- Admiral City of Newport Wales Half Marathon Logo
- Date: March
- Location: Newport, Wales
- Event type: Road
- Distance: Half Marathon
- Primary sponsor: Admiral Insurance
- Established: 2013
- Course records: Men: Chris Carpanini 01:08:18 (2019) Women: Emma Wookey 1:16:46 (2015)
- Official site: City of Newport Half Marathon

= Newport Half Marathon =

Annual half marathon race in the city of Newport, Wales

The Admiral City of Newport Half Marathon is an annual half marathon race held in the Welsh city of Newport, Wales, taking place in March. The event was established in 2013, organised by the charity St. Davids Hospice Care.

== Background ==
The title sponsor is locally based Admiral Insurance, and the race has grown to accommodate up to almost 2,000 runners. Additional sponsors include Skechers, the South Wales Argus, the University of South Wales, Newport City Council and the city's sports authority Newport Live.

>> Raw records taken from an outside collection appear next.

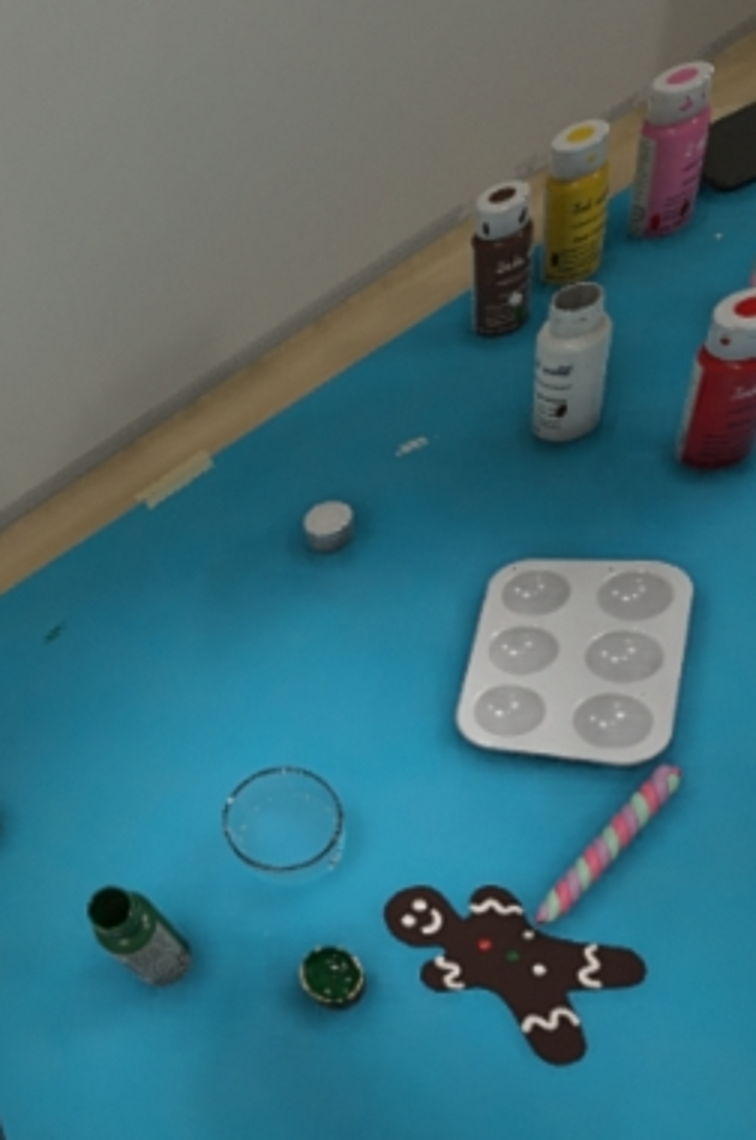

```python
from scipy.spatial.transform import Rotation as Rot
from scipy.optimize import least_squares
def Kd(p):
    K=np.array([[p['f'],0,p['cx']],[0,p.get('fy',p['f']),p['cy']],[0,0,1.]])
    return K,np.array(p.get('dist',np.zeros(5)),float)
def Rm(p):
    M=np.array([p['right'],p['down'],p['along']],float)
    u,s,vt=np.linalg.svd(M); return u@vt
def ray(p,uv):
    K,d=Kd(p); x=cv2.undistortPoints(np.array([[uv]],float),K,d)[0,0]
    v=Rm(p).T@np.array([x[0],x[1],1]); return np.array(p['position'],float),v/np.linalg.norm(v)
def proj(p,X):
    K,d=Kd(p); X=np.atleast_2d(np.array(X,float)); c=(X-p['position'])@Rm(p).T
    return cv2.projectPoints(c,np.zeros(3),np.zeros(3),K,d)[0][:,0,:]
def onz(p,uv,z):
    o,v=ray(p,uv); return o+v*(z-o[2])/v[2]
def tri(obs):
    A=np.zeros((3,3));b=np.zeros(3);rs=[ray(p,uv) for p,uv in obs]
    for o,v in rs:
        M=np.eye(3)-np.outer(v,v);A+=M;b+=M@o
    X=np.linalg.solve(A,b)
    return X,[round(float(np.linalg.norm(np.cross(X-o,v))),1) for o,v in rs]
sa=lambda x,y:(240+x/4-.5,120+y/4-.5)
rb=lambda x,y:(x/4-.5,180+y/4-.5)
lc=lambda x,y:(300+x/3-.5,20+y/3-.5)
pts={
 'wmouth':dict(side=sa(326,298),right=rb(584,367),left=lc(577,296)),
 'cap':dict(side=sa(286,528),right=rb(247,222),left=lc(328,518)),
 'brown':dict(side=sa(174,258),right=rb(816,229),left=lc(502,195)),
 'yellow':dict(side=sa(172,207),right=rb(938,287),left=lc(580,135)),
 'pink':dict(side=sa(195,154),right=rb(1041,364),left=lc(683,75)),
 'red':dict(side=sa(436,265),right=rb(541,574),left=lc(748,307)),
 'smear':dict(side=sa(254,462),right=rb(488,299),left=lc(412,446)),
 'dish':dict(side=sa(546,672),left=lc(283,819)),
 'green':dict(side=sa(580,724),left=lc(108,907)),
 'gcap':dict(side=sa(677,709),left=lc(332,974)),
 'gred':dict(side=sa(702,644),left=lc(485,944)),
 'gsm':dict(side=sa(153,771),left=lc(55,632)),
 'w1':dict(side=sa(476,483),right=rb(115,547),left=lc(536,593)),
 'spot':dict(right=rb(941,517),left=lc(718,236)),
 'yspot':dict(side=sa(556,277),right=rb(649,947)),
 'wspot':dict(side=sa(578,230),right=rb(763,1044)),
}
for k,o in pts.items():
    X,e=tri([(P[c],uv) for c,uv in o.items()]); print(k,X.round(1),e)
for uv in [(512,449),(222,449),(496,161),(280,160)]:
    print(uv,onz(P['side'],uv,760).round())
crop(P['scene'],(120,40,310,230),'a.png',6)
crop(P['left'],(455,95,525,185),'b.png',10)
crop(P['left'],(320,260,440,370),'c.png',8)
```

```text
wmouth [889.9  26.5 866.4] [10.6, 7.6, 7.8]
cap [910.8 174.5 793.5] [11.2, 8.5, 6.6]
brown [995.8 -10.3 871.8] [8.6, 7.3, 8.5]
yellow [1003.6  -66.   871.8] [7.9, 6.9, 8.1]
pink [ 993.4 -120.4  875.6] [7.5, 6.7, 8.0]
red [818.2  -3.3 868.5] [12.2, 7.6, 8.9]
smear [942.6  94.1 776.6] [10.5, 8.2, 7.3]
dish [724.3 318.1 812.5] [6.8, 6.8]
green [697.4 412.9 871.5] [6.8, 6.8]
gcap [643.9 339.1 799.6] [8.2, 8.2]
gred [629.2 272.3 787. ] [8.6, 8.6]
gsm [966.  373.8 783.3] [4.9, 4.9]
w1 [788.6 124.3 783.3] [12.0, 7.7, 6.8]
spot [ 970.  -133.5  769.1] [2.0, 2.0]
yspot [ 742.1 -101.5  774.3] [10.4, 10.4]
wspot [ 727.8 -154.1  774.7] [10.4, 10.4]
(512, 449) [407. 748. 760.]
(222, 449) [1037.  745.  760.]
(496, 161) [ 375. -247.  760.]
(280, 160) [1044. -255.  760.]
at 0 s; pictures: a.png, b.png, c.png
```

The course is scenic, first travelling into Pillgwenlly and past the Grade I listed Transporter Bridge, then routing along the Newport city riverfront, Usk river pathways, and onto the historic Route 88 Caerleon to Cardiff Sustrans cycle path, as well as sometimes heading over iconic bridges in the city.

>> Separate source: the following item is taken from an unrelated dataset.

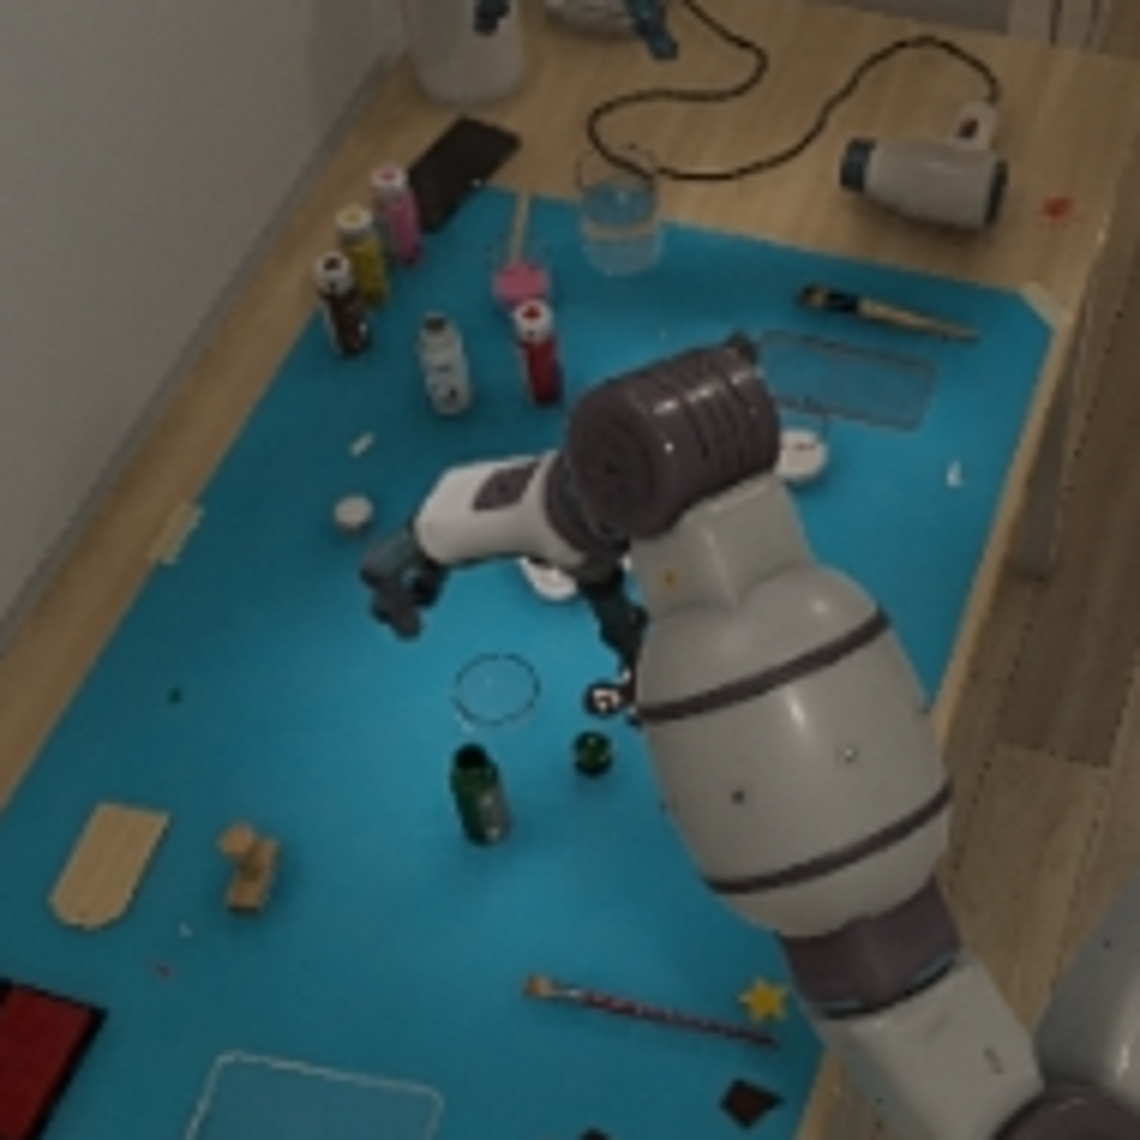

Each year the route passes the historic Roman remains of the fortress town Caerleon (Isca Augusta), which dates back to 74 AD. The route includes a section past the UK's best preserved amphitheatre, the thermae at Caerleon Roman Baths Museum and the National Roman Legion Museum, before following Caerleon Road back into the city centre for the finishline.

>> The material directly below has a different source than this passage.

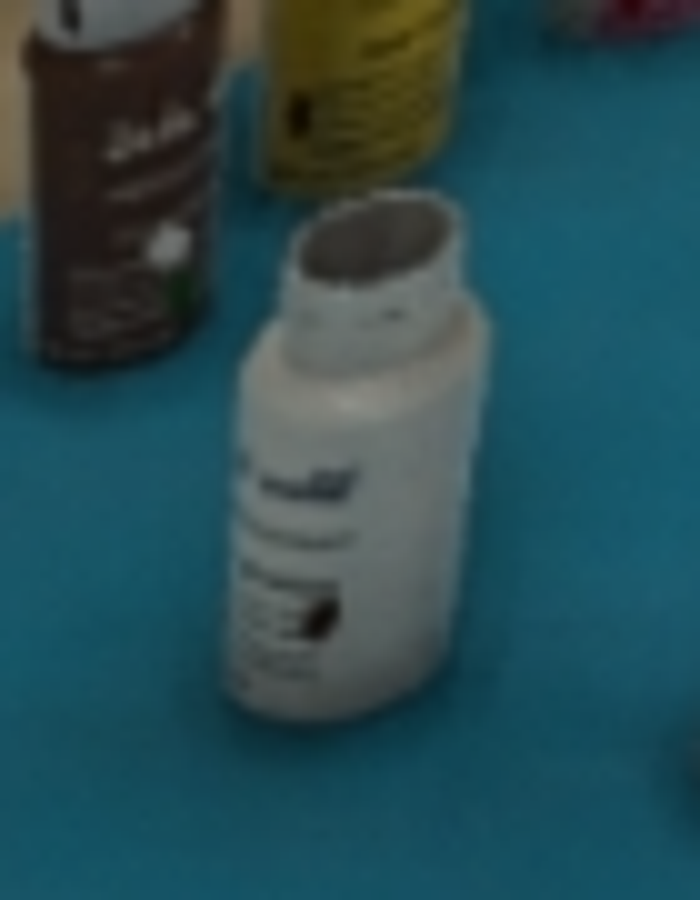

It is held in March of each year, with the exception of 2018. Its sister event is the ABP Newport Marathon, which was inaugurated in 2018.

== Event history ==

=== 2019 results ===

1,931 runners competed in the 2019 race, which took place on 3 March 2019, the first held since 2017. The event also included a 2 km fun run and other family events on 2 March, at Friars Walk, Newport.

The race consisted of wet conditions but mild temperatures. Competitors included local AM for Newport East John Griffiths and TV personality CJ de Mooi.

The male winner was the course record holder Chris Carpanini, winning for the second time with a time of 01:08:18. Sioned Howells of Amman Valley Harriers was the fastest female with a time of 01:22:59.

=== 2018 cancellation ===

In 2018, the Newport Half Marathon was beset by unseasonably snowy weather, with two attempted dates on Sunday, 4 March and then again on Sunday, 17 March both cancelled.

Organisers St. Davids Hospice Care's fundraising efforts were hit severely. The organisation reorganised for 2019 and asked participants to defer their entry for the following year.

=== 2017 results ===
1,878 runners finished the race in 2017, with Micky Morris Racing Team's Chris Carpanini placing first, setting an event record time of 1:09:54, and Natasha Cockram of Cwmbran Pub Runners first among the women with a time of 1:21:13.

=== 2016 results ===
1,555 runners competed in the 2016 race with Swansea Harriers' Phillip Matthews winning with a time of 1:13:40, and Totton Running Club's Helen Wallington placing highest among the women, with a time of 1:24:30.

=== 2015 results ===
1,845 runners competed in the 2015 race with Harry Jones (unaffiliated) winning with a time of 1:11:57, and Emma Wookey of Lliswerry Runners setting the current event record women's time at 1:16:46.

=== 2014 results ===
Of 1,003 runners, Ryan McFlynn of Fairwater Runners Cwmbran again won with a faster time of 1:14:46, and Emma Wookey was the fastest female with a time of 1:22:36.

=== 2013 results ===
Of 1,062 runners, Ryan McFlynn of Fairwater Runners Cwmbran placed first with a time of 1:17:23 and Annabel Granger was the fastest woman with a time of 1:21:45.